I've left work. And not for a holiday; for good. After 13 years (minus those lost 6 weeks back in the day), several changes of role, so many friends and countless moments of hysteria, chaos and crises; it somehow seemed, to both me and those around me, that I was part of the furniture and that I'd never leave. In many ways, I was quite happy with that. Having spent so much of my life there, it felt like home, and I was comfortable there. It made me so emotional saying goodbye to people that have meant so much to me, and knowing I will no longer be seeing them every day, and I was even more emotional when I got the flowers, gifts and especially the cards with lovely messages. (Hurrah for the joined up world of social media, which means goodbye doesn't mean losing touch.) But things change. Things have to change. I had to change.
This is my new beginning.

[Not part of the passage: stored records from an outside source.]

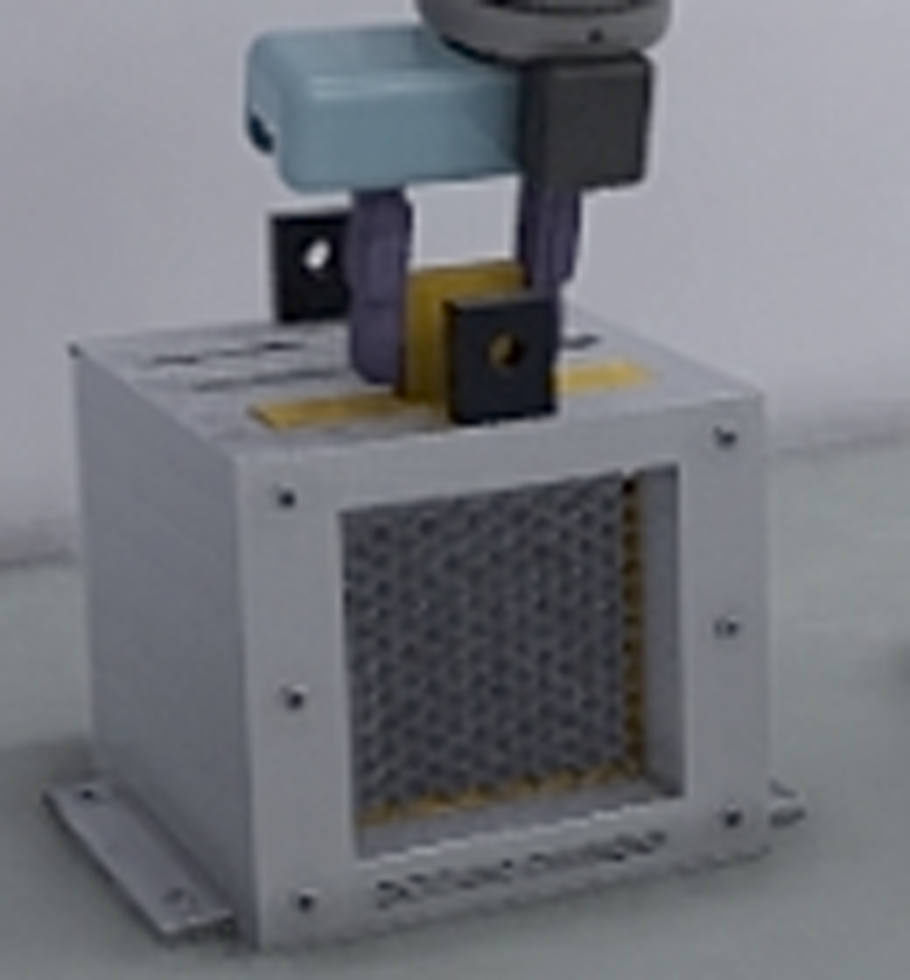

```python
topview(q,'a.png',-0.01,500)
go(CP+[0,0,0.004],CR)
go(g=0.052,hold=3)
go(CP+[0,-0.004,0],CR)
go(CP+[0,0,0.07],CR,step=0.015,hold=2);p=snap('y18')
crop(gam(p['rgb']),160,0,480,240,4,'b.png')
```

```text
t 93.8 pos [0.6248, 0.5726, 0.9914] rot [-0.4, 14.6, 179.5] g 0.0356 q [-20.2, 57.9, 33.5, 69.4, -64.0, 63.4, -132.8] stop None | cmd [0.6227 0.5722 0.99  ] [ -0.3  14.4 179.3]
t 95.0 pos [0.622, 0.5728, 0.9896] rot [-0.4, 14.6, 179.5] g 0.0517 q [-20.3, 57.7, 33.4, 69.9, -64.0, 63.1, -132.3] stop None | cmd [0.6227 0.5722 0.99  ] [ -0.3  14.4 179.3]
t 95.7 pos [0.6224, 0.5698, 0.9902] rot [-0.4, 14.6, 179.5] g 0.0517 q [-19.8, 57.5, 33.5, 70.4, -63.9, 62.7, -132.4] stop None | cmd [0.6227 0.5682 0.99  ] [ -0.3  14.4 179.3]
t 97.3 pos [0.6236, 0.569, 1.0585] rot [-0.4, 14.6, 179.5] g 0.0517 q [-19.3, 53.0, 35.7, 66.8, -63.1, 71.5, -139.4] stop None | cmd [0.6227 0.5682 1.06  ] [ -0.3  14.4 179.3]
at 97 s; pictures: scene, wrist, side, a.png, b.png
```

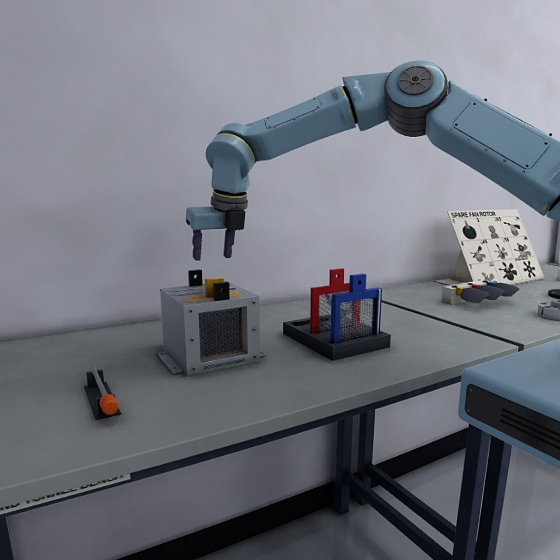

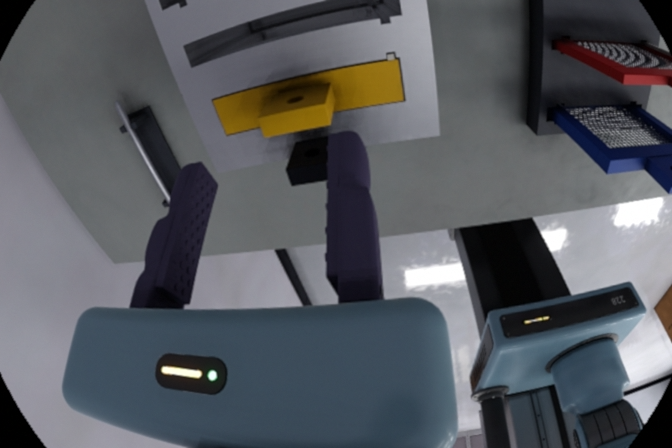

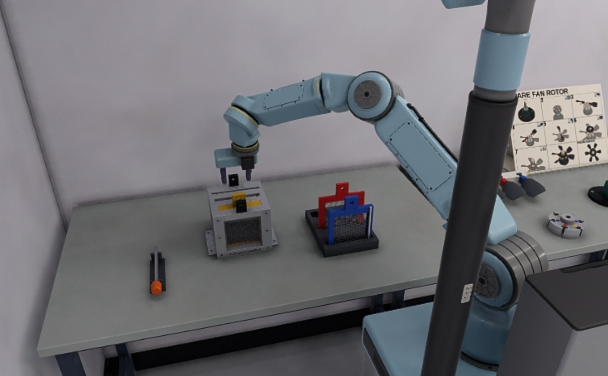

And it's amazing.There is a whole world of possibility out there. I can do anything that makes me happy and that challenges and inspires me. I'm excited to find out what I can be and what I can offer to the world. But before I start that search for my new life, a break. I'm taking some time out to unwind, let go of the old life and remember who I am. Oh and go to New York of course.
So, for now, I'm saying a huge thank you to everyone who has supported me and laughed with me over the past 13 years - it wouldn't have been the same without you. You may no longer be colleagues, but you're still friends, and I'm looking forward to sharing my new adventures with you.